まとめ:地方から世界へ、IB PYPが拓く可能性
この記事では、京都・広島・兵庫を中心に、地方に根ざすIB PYP認定校を5校ご紹介してきました。改めて振り返ると、それぞれの学校が地域の特色を見事に活かした、かけがえのない教育を提供していることがお分かりいただけたのではないでしょうか。
- DISK:関西学研都市でPYPからDPまでの一貫IB教育
- AIC京都:日本文化の中心地で育む国際感覚
- AIC広島:平和都市での探究型学習とAICJへの接続
- フルムーンこども園おおの:宮島エリアの自然の中で芽生える探究心
- DSKI:ドイツ式教育とIBの融合、3言語教育
「IB教育は東京だけのもの」という時代は終わりました。地方に住んでいても、あるいは地方に移住してでも、世界基準の教育をお子さまに届けることができるのです。

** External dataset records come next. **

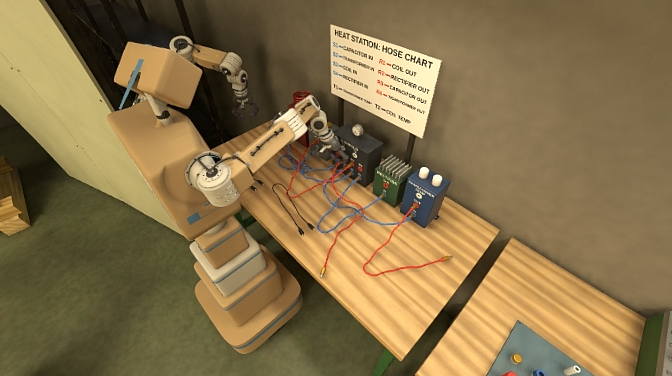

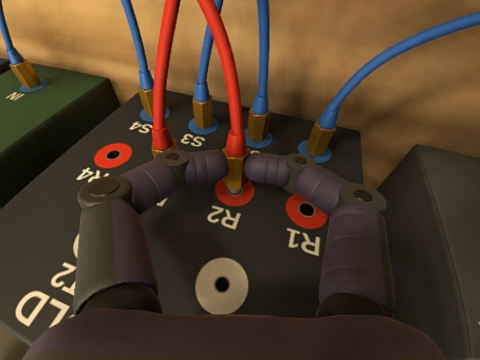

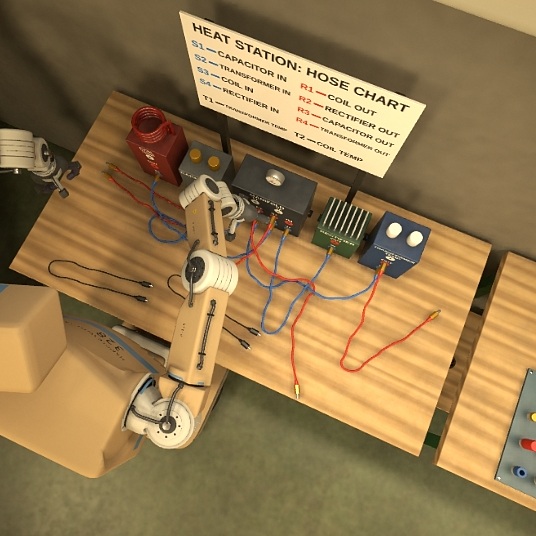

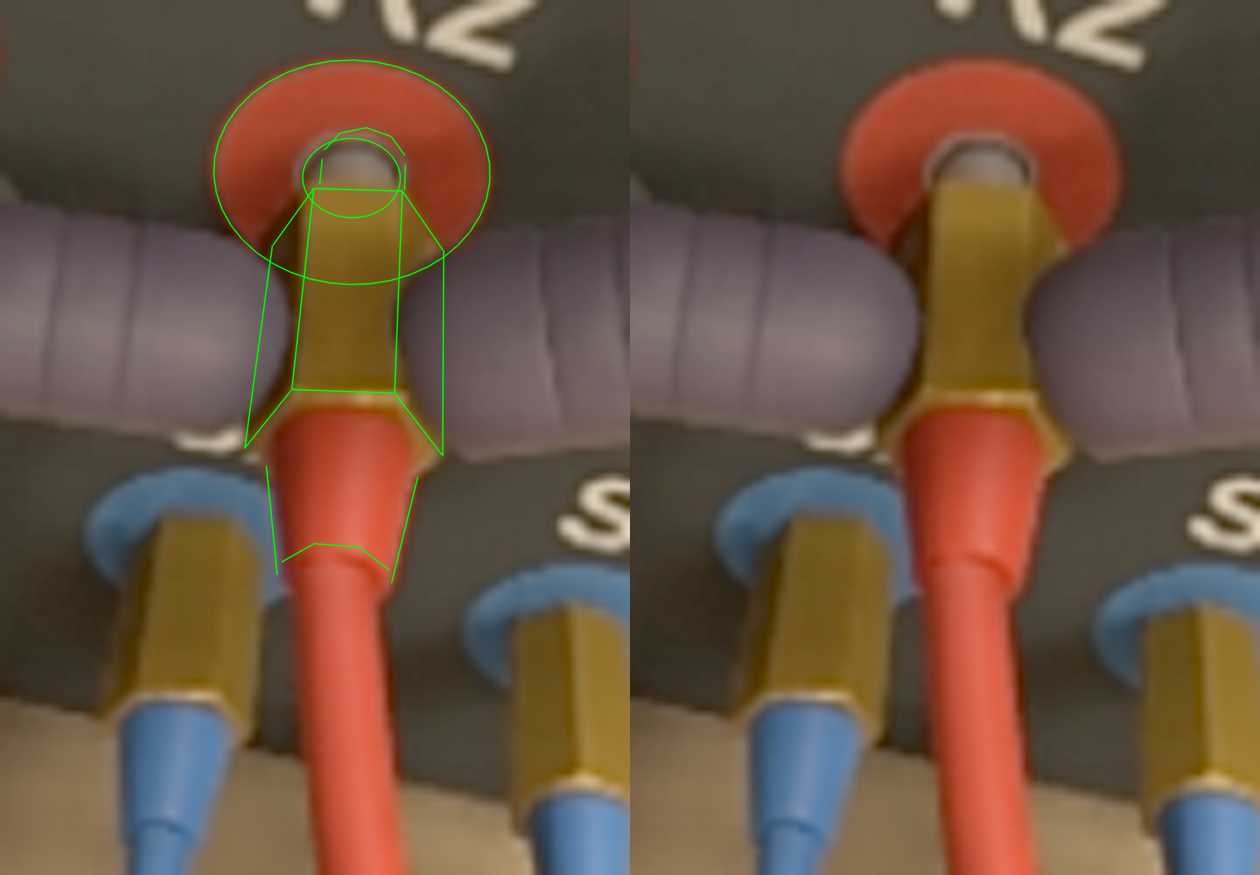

もちろん、学校選びは情報収集だけで完結するものではありません。実際に学校を訪問して、先生方とお話しして、校舎の雰囲気を感じて、通学路を歩いてみて――そうした体験を通じて「ここだ」と思える場所を見つけていただければと思います。
お子さまの未来は無限の可能性に満ちています。そして、IB PYPという教育は、その可能性をさらに大きく広げてくれるものです。地方だからこそできる、豊かな自然と地域の文化に根ざした国際教育。ぜひ、ご家族でじっくり話し合って、最良の選択をなさってくださいね。
この記事が、お子さまの教育を真剣に考えていらっしゃるお母さま、お父さまのお役に立てたなら、とても嬉しく思います。各学校の最新情報は公式サイトで必ずご確認ください。